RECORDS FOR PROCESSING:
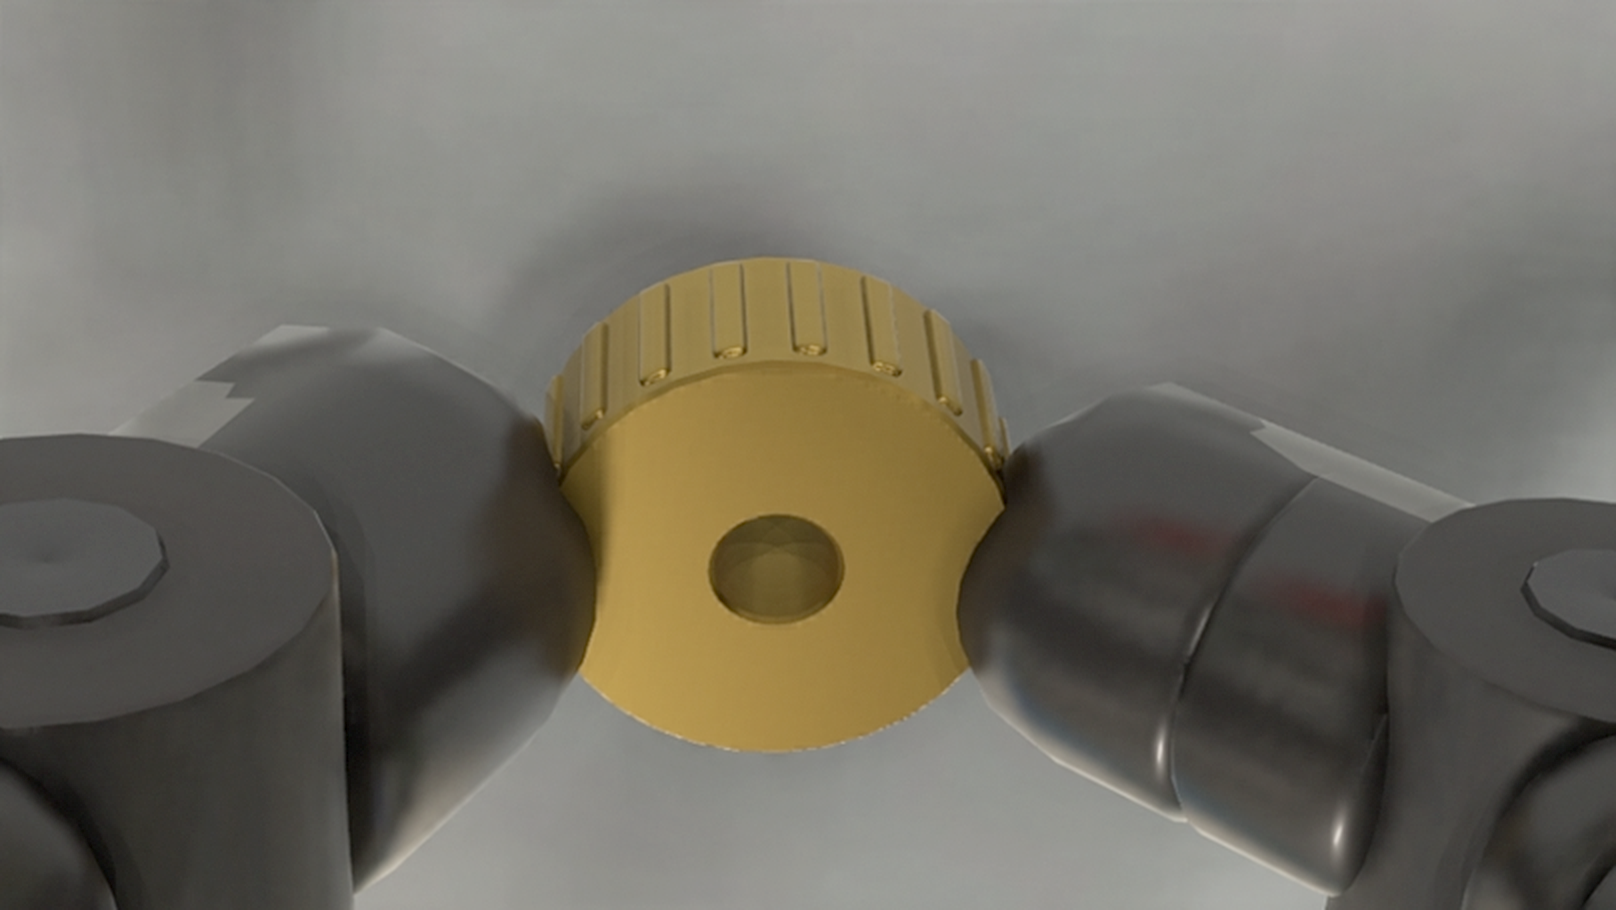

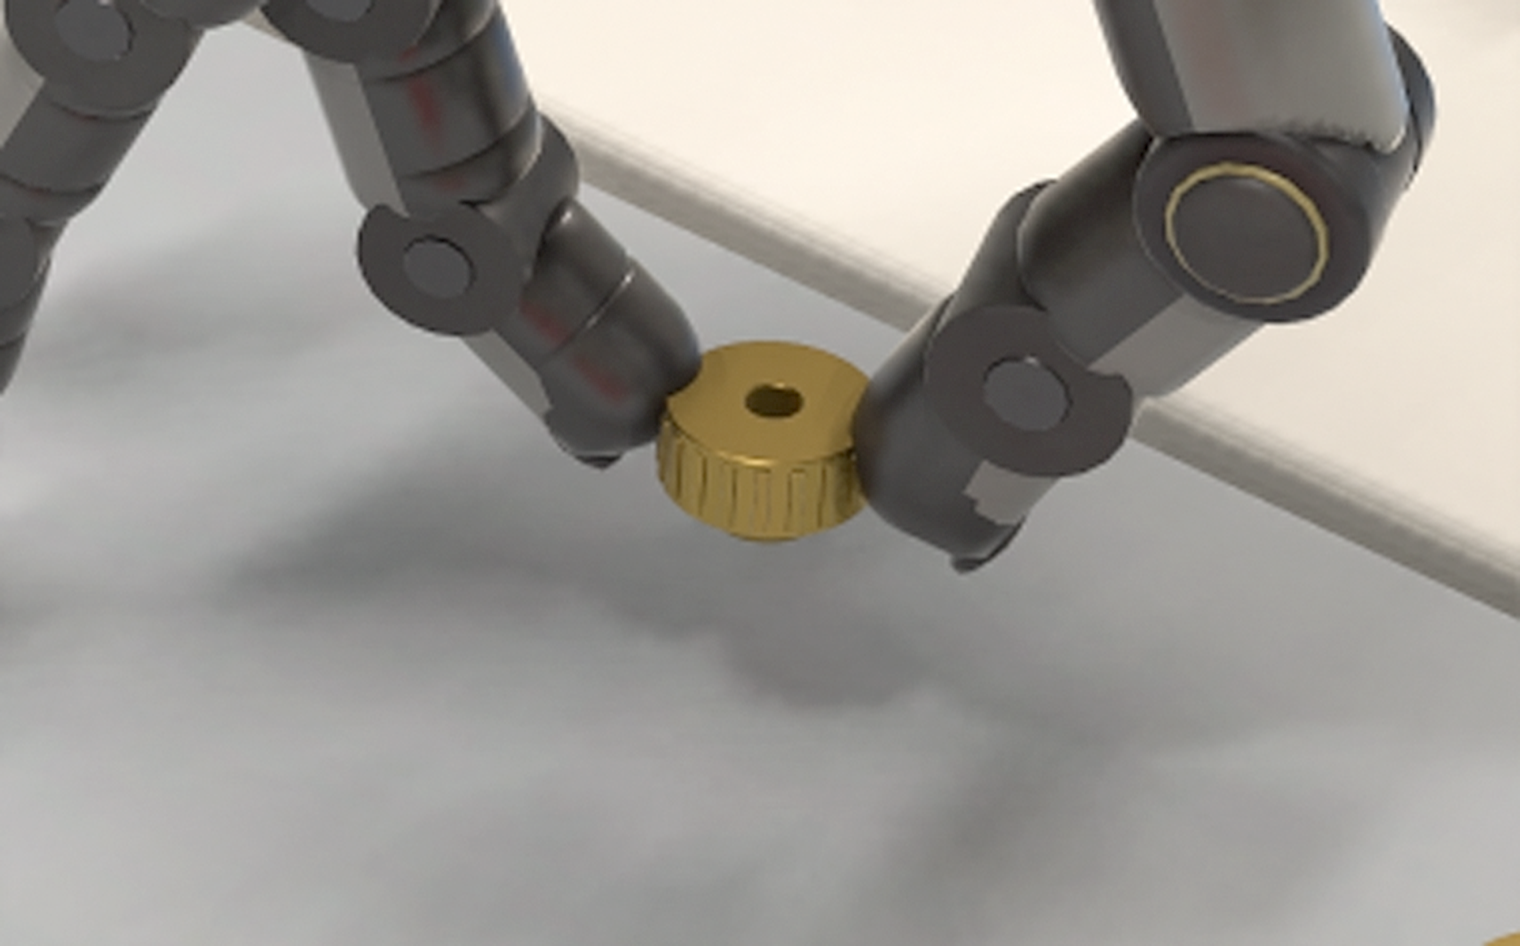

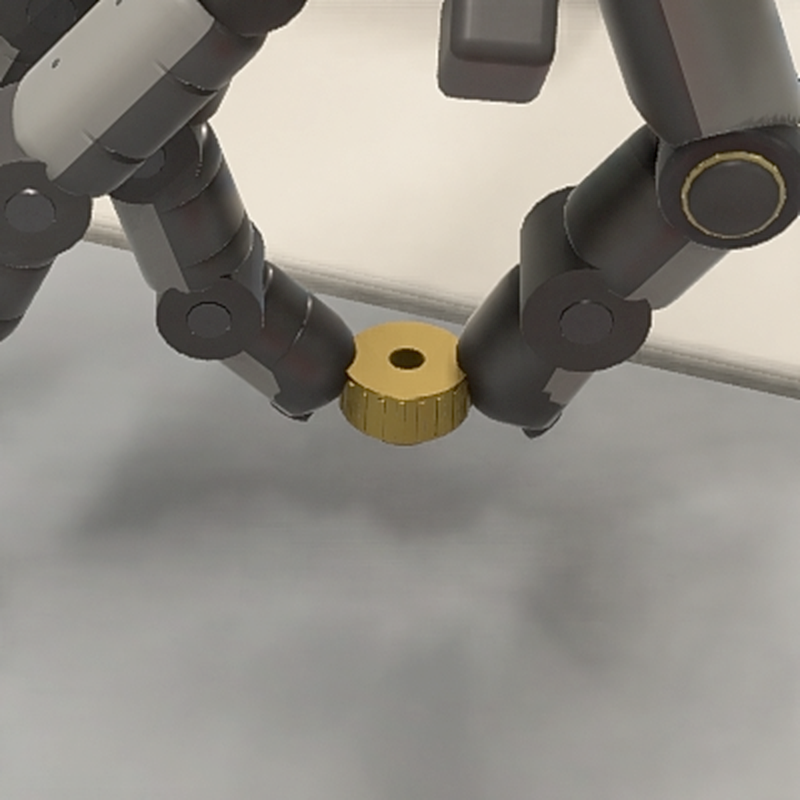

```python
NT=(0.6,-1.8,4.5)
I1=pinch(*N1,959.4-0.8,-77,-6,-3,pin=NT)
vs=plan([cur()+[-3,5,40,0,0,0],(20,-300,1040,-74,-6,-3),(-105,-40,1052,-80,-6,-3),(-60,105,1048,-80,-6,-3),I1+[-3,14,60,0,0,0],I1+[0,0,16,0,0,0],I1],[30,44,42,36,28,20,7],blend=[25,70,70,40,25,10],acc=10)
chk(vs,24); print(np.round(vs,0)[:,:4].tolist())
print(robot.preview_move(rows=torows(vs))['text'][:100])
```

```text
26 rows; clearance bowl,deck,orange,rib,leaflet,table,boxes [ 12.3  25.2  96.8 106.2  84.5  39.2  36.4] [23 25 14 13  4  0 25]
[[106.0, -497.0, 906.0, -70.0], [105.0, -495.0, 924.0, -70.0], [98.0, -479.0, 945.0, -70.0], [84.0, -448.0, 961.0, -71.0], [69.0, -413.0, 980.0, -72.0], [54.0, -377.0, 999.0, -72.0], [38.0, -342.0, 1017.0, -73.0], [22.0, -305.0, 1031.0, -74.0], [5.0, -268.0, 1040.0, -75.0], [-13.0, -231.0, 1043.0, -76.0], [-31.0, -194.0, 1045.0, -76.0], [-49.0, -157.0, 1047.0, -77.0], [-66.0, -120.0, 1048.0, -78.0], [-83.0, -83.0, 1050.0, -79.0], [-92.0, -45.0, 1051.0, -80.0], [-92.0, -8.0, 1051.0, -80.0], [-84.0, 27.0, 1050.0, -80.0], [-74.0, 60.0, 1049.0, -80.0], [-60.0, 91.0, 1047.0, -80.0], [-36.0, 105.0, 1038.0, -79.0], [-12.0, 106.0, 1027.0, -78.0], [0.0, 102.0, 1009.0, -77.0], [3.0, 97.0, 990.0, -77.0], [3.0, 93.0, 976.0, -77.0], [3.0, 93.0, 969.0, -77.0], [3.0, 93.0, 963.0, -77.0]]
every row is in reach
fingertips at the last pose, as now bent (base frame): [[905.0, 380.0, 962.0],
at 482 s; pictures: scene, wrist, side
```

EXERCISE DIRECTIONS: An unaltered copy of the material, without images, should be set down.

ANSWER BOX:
```python
NT=(0.6,-1.8,4.5)
I1=pinch(*N1,959.4-0.8,-77,-6,-3,pin=NT)
vs=plan([cur()+[-3,5,40,0,0,0],(20,-300,1040,-74,-6,-3),(-105,-40,1052,-80,-6,-3),(-60,105,1048,-80,-6,-3),I1+[-3,14,60,0,0,0],I1+[0,0,16,0,0,0],I1],[30,44,42,36,28,20,7],blend=[25,70,70,40,25,10],acc=10)
chk(vs,24); print(np.round(vs,0)[:,:4].tolist())
print(robot.preview_move(rows=torows(vs))['text'][:100])
```

```text
26 rows; clearance bowl,deck,orange,rib,leaflet,table,boxes [ 12.3  25.2  96.8 106.2  84.5  39.2  36.4] [23 25 14 13  4  0 25]
[[106.0, -497.0, 906.0, -70.0], [105.0, -495.0, 924.0, -70.0], [98.0, -479.0, 945.0, -70.0], [84.0, -448.0, 961.0, -71.0], [69.0, -413.0, 980.0, -72.0], [54.0, -377.0, 999.0, -72.0], [38.0, -342.0, 1017.0, -73.0], [22.0, -305.0, 1031.0, -74.0], [5.0, -268.0, 1040.0, -75.0], [-13.0, -231.0, 1043.0, -76.0], [-31.0, -194.0, 1045.0, -76.0], [-49.0, -157.0, 1047.0, -77.0], [-66.0, -120.0, 1048.0, -78.0], [-83.0, -83.0, 1050.0, -79.0], [-92.0, -45.0, 1051.0, -80.0], [-92.0, -8.0, 1051.0, -80.0], [-84.0, 27.0, 1050.0, -80.0], [-74.0, 60.0, 1049.0, -80.0], [-60.0, 91.0, 1047.0, -80.0], [-36.0, 105.0, 1038.0, -79.0], [-12.0, 106.0, 1027.0, -78.0], [0.0, 102.0, 1009.0, -77.0], [3.0, 97.0, 990.0, -77.0], [3.0, 93.0, 976.0, -77.0], [3.0, 93.0, 969.0, -77.0], [3.0, 93.0, 963.0, -77.0]]
every row is in reach
fingertips at the last pose, as now bent (base frame): [[905.0, 380.0, 962.0],
at 482 s; pictures: scene, wrist, side
```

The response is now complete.